Brenda Vaccaro (Actor) .. Bianca
Born: November 18, 1939
Birthplace: Brooklyn, New York, United States
Trivia: Brooklynite Brenda Vaccaro was raised in Texas, where she began acting in amateur theatricals. She returned to New York to study at the Neighborhood Playhouse, securing stage and TV roles from 1961 onward. Vaccaro's first important film appearance was as Jon Voigt's "intellectual" vis-à-vis in the latter portions of Midnight Cowboy (1969). In 1971 she co-starred in Summertree with her longtime lover Michael Douglas; the eventual breakup of this relationship was made doubly traumatic by the disproportionate amount of press coverage it received.
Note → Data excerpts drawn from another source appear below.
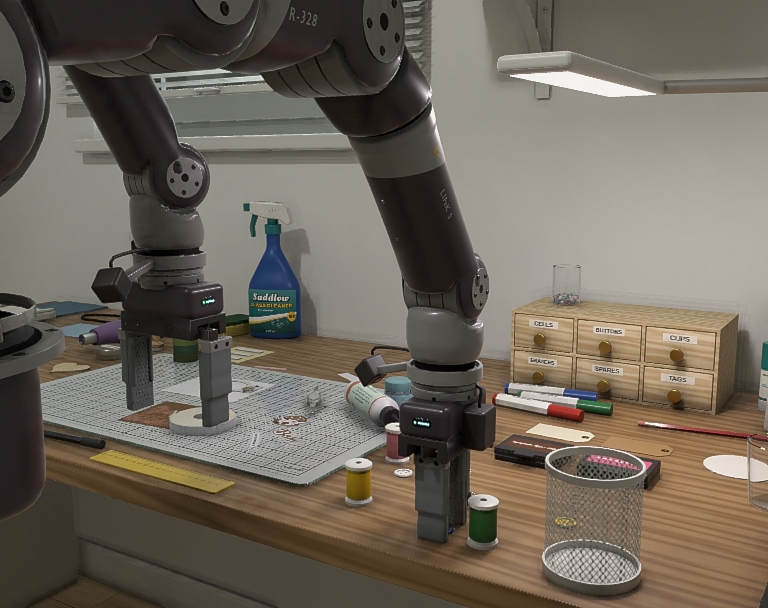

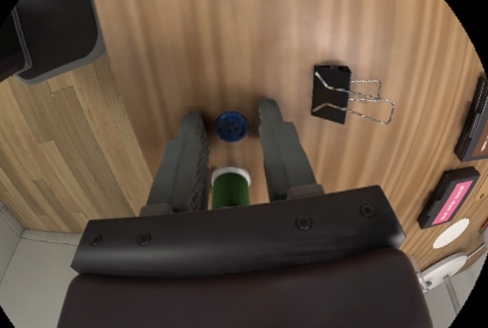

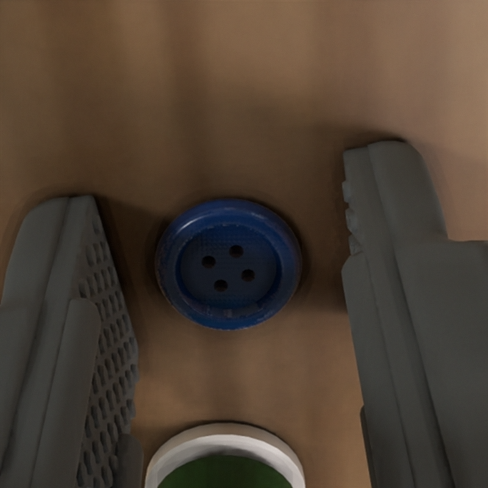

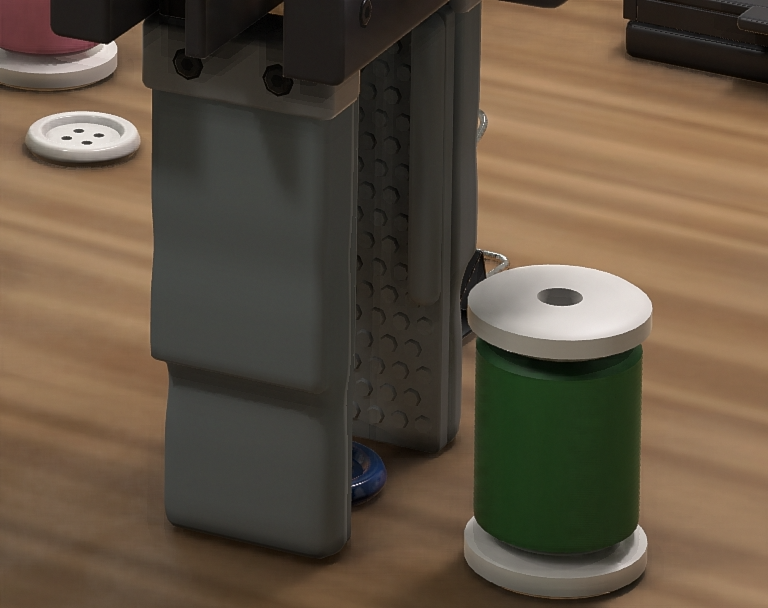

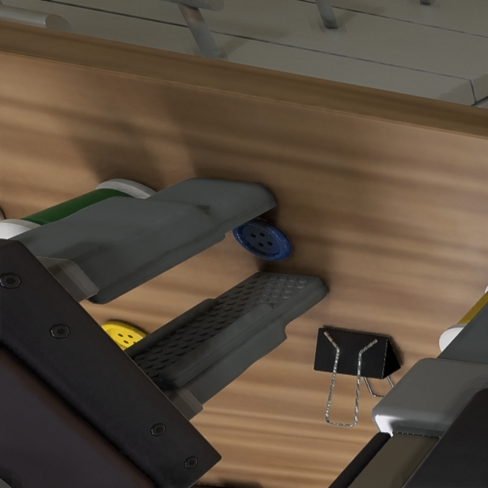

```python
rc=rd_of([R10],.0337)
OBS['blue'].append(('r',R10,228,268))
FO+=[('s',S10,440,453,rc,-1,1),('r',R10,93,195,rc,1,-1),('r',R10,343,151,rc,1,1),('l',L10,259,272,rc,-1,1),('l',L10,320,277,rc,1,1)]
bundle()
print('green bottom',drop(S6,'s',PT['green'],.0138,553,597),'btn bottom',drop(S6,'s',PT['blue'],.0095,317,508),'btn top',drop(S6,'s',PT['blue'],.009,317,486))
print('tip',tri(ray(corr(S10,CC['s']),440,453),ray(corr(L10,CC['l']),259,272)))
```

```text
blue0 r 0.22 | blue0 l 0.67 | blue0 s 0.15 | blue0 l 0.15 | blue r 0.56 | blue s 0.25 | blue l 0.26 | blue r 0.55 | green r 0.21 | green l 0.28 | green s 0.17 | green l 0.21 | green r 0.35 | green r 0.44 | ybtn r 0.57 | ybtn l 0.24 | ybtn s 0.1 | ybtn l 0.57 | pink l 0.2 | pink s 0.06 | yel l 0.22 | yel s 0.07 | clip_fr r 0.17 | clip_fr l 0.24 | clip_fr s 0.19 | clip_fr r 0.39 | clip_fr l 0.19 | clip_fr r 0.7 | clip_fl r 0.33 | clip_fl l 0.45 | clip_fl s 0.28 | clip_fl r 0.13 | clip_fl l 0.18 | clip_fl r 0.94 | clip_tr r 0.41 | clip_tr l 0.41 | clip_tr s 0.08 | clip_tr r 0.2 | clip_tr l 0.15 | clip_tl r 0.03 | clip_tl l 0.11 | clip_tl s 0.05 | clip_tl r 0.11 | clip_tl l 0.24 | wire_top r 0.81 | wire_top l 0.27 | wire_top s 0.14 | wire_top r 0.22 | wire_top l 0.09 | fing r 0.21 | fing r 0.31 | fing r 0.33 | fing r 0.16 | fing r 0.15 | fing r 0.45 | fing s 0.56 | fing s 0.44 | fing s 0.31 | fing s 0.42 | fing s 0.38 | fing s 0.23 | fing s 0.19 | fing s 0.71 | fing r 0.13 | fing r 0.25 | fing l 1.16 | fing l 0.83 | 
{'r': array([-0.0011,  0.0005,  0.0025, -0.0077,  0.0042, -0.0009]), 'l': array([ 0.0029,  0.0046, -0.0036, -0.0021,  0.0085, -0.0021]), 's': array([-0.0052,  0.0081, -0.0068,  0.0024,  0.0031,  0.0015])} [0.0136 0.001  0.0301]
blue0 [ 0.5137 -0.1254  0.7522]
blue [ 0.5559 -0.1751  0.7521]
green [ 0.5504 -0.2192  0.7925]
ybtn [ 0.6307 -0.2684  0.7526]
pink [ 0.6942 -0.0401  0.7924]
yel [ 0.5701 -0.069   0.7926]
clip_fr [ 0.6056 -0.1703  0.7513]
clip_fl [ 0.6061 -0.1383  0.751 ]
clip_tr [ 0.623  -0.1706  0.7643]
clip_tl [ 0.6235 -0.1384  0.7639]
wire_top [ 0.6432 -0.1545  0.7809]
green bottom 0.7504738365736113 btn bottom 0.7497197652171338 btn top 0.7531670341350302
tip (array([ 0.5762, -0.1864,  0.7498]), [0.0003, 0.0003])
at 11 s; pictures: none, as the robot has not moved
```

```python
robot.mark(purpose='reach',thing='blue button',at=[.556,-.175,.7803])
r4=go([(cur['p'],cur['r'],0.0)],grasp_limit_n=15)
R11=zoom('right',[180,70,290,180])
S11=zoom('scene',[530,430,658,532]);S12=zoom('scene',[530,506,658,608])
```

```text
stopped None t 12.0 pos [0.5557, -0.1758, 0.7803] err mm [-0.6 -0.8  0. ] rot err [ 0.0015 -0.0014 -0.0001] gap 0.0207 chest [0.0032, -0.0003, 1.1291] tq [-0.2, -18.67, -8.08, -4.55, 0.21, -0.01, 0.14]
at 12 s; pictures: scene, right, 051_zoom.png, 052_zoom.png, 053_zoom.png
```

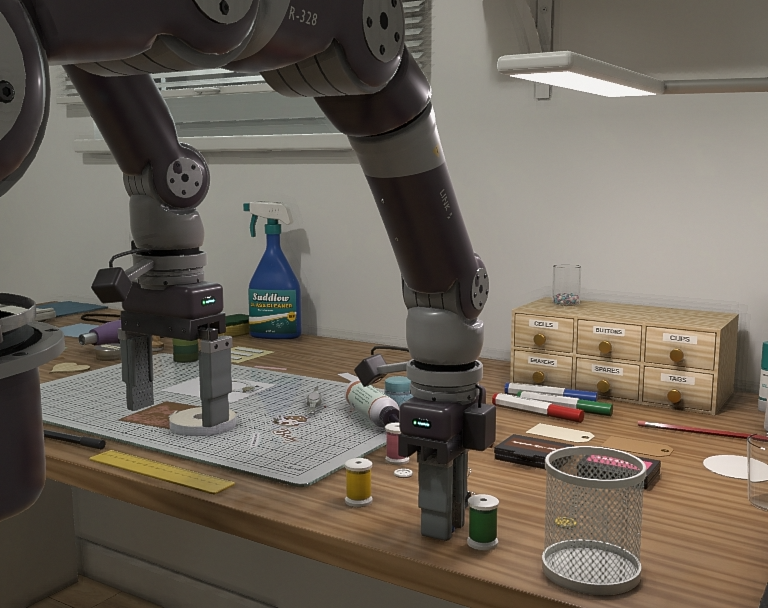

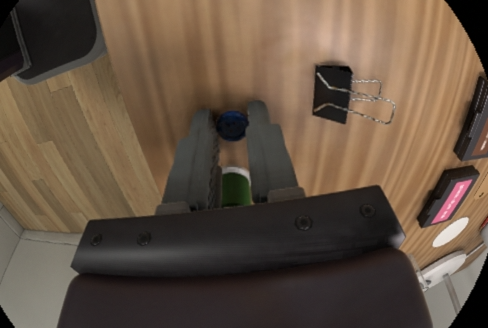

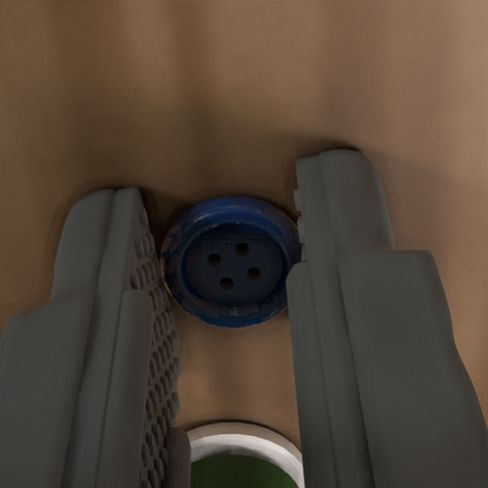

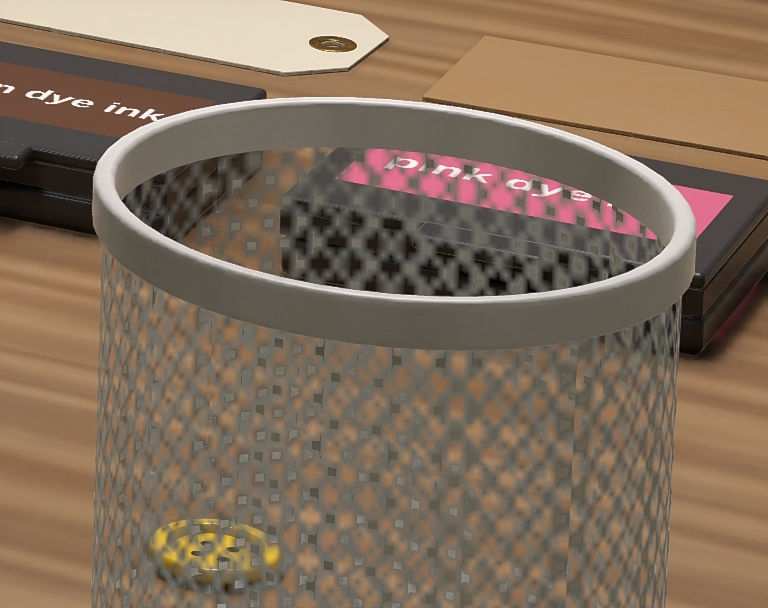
Shortly after earning an Oscar nomination for 1975's Once Is Not Enough, Brenda Vaccaro briefly became a weekly TV star, playing a 19th century frontier schoolteacher in Sara; she later appeared in another short-lived series, 1979's Dear Detective.
Peter Cook (Actor) .. Nigel
Born: November 17, 1937
Died: January 09, 1995
Birthplace: Torquay, Devon, England
Trivia: Cambridge-educated Peter Cook was, along with Dudley Moore, David Frost and Jonathan Miller, one of the founders of the irreverent British comedy troupe "Beyond the Fringe." When the group came to Broadway (an event celebrated on a near-nightly basis on such TV programs as The Jack Paar Program and The Ed Sullivan Show), Cook shared a Tony award with his fellow Fringers. Together with longtime collaborator Dudley Moore, Cook split off into a two-man act. The towering Cook and diminutive Moore co-starred in such cheeky British comedies as The Wrong Box (1968) and The Hound of the Baskervilles (1968), usually writing all their own material. The best of their filmic collaborations was Bedazzled, a breezily sacrilegious update of the "Faust" legend. While they remained friends, Cook and Moore eventually decided that they'd fare better as "singles." Cook continued to write for and appear in such films as Supergirl (1984), The Princess Bride (1986) and Great Balls of Fire (1989), and also co-starred with Mimi Kennedy on the 1981 American TV sitcom The Two of Us. Peter Cook died of a gastrointestinal hemorrhage at the age of 57.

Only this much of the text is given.